Comparative analysis of the tissue distribution of three fibroblast growth factor receptor mRNAs during amphibian morphogenesis.

We have used in situ hybridization to survey the expression pattern of three fibroblast growth factor receptor (FGFR) mRNAs (PFR-1, PFR-3 and PFR-4, which we previously identified as the amphibian Pleurodeles waltl homologs of human FGFR-1, FGFR-3 and FGFR-4, respectively) during morphogenesis. Previous work suggests that these FGFR mRNAs exhibit a distinct pattern of expression at early developmental stages. In the present study we have tested the functional activity of these receptors and shown that both FGF-1 (acidic FGF) and FGF-2 (basic FGF), but not FGF-7 (keratinocyte growth factor), can lead to their activation, suggesting that the three cDNAs encode functional receptors. Results from in situ hybridization indicate that various FGFRs are involved in various developmental events. Their involvement in these processes is both overlapping and distinct. During the differentiation of the central nervous system (CNS), PFR-1 and PFR-4 mRNAs show high levels of redundant expression, while the sites of expression of PFR-3 mRNA correlate with regions, such as the diencephalon and the rhombencephalon, undergoing important anatomic changes.
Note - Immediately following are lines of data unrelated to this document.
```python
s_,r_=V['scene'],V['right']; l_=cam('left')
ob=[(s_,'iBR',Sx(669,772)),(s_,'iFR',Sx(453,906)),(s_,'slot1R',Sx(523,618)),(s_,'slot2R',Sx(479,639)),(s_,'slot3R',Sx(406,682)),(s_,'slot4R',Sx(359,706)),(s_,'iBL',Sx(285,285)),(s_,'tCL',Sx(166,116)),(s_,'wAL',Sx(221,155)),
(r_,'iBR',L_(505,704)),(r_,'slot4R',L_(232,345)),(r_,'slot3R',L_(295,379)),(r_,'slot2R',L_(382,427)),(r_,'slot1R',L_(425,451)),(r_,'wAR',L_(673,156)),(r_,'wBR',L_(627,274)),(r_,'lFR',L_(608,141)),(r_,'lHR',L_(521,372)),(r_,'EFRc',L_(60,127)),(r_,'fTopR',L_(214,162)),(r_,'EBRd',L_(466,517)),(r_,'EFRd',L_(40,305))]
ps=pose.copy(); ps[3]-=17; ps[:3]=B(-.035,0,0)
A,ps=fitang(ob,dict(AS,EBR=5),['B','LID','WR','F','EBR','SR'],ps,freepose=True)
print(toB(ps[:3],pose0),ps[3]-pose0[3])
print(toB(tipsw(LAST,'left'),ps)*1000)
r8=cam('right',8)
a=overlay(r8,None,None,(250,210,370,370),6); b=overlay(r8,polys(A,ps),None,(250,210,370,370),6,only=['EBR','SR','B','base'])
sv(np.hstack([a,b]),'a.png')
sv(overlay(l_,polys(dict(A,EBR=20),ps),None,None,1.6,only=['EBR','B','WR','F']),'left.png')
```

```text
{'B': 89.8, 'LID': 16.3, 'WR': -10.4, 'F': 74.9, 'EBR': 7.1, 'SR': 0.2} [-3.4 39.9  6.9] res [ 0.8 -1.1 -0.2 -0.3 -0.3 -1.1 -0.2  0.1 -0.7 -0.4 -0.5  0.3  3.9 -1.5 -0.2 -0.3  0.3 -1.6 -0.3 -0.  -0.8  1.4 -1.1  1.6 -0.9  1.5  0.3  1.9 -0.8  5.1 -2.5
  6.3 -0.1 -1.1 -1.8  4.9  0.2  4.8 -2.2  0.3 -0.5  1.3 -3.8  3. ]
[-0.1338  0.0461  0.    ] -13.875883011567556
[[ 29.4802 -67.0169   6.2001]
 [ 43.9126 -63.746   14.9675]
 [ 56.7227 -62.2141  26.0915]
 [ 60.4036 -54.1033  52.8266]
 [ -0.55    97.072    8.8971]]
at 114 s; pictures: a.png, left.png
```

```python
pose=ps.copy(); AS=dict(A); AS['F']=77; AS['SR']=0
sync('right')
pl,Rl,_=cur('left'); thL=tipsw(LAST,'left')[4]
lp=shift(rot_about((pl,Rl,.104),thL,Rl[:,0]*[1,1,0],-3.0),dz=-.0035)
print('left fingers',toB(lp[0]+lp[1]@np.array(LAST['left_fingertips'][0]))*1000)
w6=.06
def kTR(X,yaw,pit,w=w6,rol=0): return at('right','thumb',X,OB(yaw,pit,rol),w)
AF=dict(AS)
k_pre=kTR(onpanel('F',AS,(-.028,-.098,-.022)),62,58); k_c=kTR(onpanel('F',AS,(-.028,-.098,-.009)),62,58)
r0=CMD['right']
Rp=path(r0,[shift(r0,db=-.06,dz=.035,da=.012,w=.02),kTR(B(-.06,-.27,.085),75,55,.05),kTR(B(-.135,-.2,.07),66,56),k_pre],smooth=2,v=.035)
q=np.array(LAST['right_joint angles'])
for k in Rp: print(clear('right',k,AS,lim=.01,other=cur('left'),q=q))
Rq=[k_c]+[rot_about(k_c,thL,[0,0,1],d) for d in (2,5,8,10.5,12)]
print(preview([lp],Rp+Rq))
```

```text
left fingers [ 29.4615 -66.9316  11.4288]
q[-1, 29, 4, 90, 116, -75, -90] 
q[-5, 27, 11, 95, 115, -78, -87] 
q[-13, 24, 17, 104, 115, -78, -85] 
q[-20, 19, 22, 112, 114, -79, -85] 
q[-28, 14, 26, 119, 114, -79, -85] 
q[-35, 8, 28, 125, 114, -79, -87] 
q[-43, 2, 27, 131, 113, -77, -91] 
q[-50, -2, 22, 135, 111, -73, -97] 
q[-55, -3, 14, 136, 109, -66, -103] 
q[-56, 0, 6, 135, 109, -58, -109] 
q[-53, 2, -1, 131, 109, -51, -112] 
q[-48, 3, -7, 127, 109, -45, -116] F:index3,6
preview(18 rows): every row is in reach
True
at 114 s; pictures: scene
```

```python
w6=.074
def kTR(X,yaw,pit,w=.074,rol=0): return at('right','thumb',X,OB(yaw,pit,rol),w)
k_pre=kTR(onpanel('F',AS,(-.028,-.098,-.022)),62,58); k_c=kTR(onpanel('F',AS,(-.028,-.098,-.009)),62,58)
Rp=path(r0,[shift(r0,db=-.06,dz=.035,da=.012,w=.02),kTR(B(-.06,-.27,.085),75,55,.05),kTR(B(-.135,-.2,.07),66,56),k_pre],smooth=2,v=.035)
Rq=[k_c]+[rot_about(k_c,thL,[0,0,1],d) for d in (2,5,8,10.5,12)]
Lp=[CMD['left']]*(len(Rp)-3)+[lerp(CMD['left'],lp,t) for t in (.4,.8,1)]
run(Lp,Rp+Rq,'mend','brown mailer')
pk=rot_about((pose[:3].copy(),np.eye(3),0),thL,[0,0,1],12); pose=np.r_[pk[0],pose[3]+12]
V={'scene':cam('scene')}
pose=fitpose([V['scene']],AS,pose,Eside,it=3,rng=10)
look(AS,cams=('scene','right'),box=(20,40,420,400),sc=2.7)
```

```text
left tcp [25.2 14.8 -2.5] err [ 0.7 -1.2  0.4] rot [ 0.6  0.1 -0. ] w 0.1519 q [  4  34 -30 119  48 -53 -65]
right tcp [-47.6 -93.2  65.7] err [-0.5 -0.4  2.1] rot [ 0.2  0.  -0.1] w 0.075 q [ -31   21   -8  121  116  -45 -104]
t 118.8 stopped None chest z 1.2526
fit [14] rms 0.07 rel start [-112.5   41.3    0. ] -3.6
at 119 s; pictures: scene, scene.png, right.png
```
The three FGFR mRNAs are distinctly expressed in the cranial ganglia, the pigmented epithelia of retina and the otic vesicles. Most significantly, we found that they are strongly expressed at cranial and branchial mesenchymal condensation sites. PFR-3 mRNA is expressed earlier in this process than PFR-1 and PFR-4 mRNAs. Furthermore PFR-3 mRNA is detected in the mesenchyme of the limb bud, while PFR-1 and PFR-4 mRNAs are found in the primordia of the skeletal elements. In addition, PFR-1 mRNA is expressed in axial mesenchyme and PFR-4 mRNA is detected in the melanophores, xanthophores and in the pronephros. These results suggest that various FGFRs may be involved in distinct developmental events including cell proliferation and differentiation. We also discuss the functional redundancy of the FGFR system during amphibian morphogenesis.